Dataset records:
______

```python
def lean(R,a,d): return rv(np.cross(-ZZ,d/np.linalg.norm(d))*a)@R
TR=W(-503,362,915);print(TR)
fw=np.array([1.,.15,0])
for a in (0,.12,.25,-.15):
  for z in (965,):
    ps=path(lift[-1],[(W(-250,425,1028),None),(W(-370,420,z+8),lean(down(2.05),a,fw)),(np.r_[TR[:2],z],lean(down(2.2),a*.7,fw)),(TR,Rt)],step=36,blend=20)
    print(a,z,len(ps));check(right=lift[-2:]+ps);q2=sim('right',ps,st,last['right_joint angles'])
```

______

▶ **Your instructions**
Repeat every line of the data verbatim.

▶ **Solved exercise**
```python
def lean(R,a,d): return rv(np.cross(-ZZ,d/np.linalg.norm(d))*a)@R
TR=W(-503,362,915);print(TR)
fw=np.array([1.,.15,0])
for a in (0,.12,.25,-.15):
  for z in (965,):
    ps=path(lift[-1],[(W(-250,425,1028),None),(W(-370,420,z+8),lean(down(2.05),a,fw)),(np.r_[TR[:2],z],lean(down(2.2),a*.7,fw)),(TR,Rt)],step=36,blend=20)
    print(a,z,len(ps));check(right=lift[-2:]+ps);q2=sim('right',ps,st,last['right_joint angles'])
```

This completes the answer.